Marion Costero
Parfumeur indépendant, Marion Costero crée des parfums pour des marques, des histoires olfactives pour des moments de vie et des lieux d’exception à la recherche d’immersion sensible et de cohérence sensorielle. Elle a signé de nombreuses créations pour des marques prestigieuses en Europe, aux Etats-Unis et en Amérique Latine.
Quelle est la vision que vous poursuivez à travers votre travail ?
Pour moi, le parfum transcende la simple présence d'un flacon sur une étagère. Comme la lampe d'un génie, la promesse d'une émotion, d'un souvenir, d'une appartenance se love dans ses volutes. Très tôt, dès l'enfance, j'ai été charmée par le pouvoir magique des odeurs. L'olfaction a le pouvoir de nous emmener ailleurs, tout près ou très loin, et de nous faire voyager dans le temps. Qui ne s’est jamais retourné dans la rue pour chercher un proche dont il a senti le parfum ? C’est pour cette raison que je suis devenu parfumeur, pour créer des univers olfactifs qui jalonnent nos histoires, marquent nos mémoires, rajoutent une dimension sensible, invisible mais si puissante à nos moments de vie.
Quelles racines culturelles ou historiques, ou quelles autres disciplines ou domaines de la société ont le plus influencé votre métier selon vous ?
Mon attirance pour le monde des odeurs s'enracine dans l'enfance, des Alpes de Haute Provence, où je passais mes étés, au Pays Basque, où j'ai grandi, en passant par la cuisine de ma mère. Se mêlent les lavandes sauvages, les orages parfumés, les plantes séchées sous l’auvent, la puissance de l'océan, le calme des montagnes, la fleur d'oranger dans la pâte à crêpes. Les odeurs sont omniprésentes et ma « collection » personnelle d’inspiration est en évolution constante. Je suis particulièrement sensible aux rencontres et aux petits moments de grâce : respirer l'odeur de baie rose de mes enfants, deviner un lilas en fleur en plein cœur de Paris, sentir un patio oasis en Andalousie, s'animer devant un ballet contemporain, se balader sur la plage sous la tempête, caresser une liane d’ayahuasca en Amazonie…
Quels sont les principaux changements que vous avez observés dans votre métier au fil du temps et les défis qui pourraient survenir dans les prochaines décennies ? Comment reflètent-ils les transformations sociétales et technologiques ?
Dans la parfumerie comme dans tous les domaines, les dernières années ont été marquées par de grands changements. Tout d’abord des changements de matières premières pour des raisons diverses comme l’innocuité, l’approvisionnement, les ressources, les changements climatiques. Cela nous fait prendre la mesure de notre monde et de ses limites, et favorise l'émergence de l'idée d'une parfumerie consciente, éthique et durable.
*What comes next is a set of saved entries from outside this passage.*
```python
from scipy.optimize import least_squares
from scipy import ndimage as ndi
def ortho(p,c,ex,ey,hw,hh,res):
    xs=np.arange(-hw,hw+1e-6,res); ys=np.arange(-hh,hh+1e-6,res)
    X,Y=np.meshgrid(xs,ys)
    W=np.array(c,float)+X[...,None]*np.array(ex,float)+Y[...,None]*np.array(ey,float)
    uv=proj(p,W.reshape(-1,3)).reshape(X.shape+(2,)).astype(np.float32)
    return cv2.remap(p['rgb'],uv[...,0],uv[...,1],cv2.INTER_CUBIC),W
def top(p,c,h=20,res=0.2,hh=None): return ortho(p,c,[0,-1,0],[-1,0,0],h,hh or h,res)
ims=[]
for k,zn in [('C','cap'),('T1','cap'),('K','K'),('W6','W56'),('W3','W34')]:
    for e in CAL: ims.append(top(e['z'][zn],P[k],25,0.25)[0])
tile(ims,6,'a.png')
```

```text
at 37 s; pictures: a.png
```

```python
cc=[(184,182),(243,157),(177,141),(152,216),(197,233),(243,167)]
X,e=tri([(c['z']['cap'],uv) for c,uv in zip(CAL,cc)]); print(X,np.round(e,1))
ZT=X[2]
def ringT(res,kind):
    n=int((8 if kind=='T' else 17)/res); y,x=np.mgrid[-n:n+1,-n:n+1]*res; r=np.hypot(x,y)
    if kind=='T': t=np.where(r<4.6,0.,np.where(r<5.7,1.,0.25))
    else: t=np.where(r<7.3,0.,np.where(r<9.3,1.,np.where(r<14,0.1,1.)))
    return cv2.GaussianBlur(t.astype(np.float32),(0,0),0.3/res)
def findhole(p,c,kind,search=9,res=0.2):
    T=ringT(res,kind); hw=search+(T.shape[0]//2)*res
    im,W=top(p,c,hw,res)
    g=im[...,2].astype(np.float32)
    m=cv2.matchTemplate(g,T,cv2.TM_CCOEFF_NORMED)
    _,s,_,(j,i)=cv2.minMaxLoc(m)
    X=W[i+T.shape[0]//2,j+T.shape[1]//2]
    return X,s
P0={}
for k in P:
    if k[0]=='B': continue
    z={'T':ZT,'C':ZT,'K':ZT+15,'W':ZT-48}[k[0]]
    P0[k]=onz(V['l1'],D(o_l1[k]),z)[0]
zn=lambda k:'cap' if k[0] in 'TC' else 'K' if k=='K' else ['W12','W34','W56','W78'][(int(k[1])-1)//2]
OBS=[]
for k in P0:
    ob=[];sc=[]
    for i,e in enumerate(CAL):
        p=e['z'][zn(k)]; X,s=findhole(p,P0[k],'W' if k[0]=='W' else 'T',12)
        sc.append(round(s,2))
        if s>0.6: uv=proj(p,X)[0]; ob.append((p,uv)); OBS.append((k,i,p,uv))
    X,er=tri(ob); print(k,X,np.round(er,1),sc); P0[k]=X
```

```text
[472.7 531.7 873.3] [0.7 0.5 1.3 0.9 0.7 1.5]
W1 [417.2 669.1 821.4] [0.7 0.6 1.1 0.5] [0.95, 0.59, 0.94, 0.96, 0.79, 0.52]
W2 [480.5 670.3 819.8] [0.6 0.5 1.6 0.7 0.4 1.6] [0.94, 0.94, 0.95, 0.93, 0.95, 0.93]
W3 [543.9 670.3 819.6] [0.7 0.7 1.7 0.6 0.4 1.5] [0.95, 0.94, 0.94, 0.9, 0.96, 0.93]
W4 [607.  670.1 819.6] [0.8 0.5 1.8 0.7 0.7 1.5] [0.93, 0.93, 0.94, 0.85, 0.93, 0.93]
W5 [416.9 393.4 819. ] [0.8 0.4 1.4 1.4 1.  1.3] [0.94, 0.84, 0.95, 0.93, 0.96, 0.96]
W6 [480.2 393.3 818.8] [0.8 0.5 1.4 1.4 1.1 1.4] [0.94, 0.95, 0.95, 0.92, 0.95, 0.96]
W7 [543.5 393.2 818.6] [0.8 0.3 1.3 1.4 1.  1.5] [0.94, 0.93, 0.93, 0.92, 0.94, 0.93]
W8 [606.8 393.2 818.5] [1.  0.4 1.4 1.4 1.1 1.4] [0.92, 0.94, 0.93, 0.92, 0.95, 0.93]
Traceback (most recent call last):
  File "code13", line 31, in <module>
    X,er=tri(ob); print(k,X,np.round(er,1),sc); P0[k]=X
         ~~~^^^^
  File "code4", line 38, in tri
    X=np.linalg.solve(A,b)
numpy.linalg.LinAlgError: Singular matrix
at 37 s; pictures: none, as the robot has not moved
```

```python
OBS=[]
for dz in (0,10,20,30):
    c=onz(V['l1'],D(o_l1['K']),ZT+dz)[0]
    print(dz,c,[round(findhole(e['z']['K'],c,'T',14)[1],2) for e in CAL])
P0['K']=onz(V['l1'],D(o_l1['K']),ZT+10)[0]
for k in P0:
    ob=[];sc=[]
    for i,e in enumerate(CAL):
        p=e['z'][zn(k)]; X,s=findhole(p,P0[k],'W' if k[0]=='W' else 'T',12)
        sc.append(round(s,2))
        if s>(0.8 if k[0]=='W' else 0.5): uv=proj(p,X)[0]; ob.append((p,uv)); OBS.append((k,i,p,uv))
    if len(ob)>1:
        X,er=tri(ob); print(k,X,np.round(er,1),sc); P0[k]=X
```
L’autre changement important est l’avènement de l’IA. Outil fascinant et extrêmement utile mais ô combien ambivalent, redoutable même, s’il est cantonné à la reproduction ou à l'imitation de l'existant, au détriment de la créativité et de la vision des parfumeurs.
Y a-t-il un livre, un film ou une œuvre d’art qui selon vous capture parfaitement l’essence ou les dilemmes de votre métier ?
Les Nymphéas de Claude Monet capturent à la fois l'essence de mon métier et certains défis auxquels je suis confrontée. C'est une interprétation de la nature à travers les yeux de l'artiste, imprégnée de sa sensibilité, de ses références et tout le cheminement qu’il/elle a parcouru pour en arriver là. La sensation générale est empreinte des émotions que Monet ressentait au moment de les peindre, néanmoins chaque personne qui regarde les Nymphéas peut ressentir des choses très différentes. Quand je compose un parfum, je suis consciente de toutes les inspirations que j'y insuffle, mais chacun le perçoit de manière unique, selon ses propres références. C'est comme si chaque personne recevait une fragrance qui lui est propre. C’est ce qui fait la magie du parfum. Comme le peintre impressionniste, le parfumeur procède par juxtaposition de petites touches, perceptibles, libres pour mettre l’accent sur la sensation ressentie et l’expression instantanée des effets lumineux. Enfin, Claude Monet a consacré les 31 dernières années de sa vie aux Nymphéas, un voyage dans un jardin, une œuvre de vie. De même, certains thèmes nous passionnent, nous suivent, nous obsèdent, nous construisent.
Imaginons que vous puissiez créer une capsule qui voyagerait à travers l’univers et le temps, qu’aimeriez-vous mettre dedans ?
Dans ma capsule je mettrais des graines de plantes sauvages, l’odeur de la tempête sur l’océan, celle du printemps, les sablés à la pistache de ma mère, quelques livres, « Le cueilleur d’essence » de Dominique Roque, « Cyrano de Bergerac » de Edmond Rostand et l’intégrale de Joao Gilberto.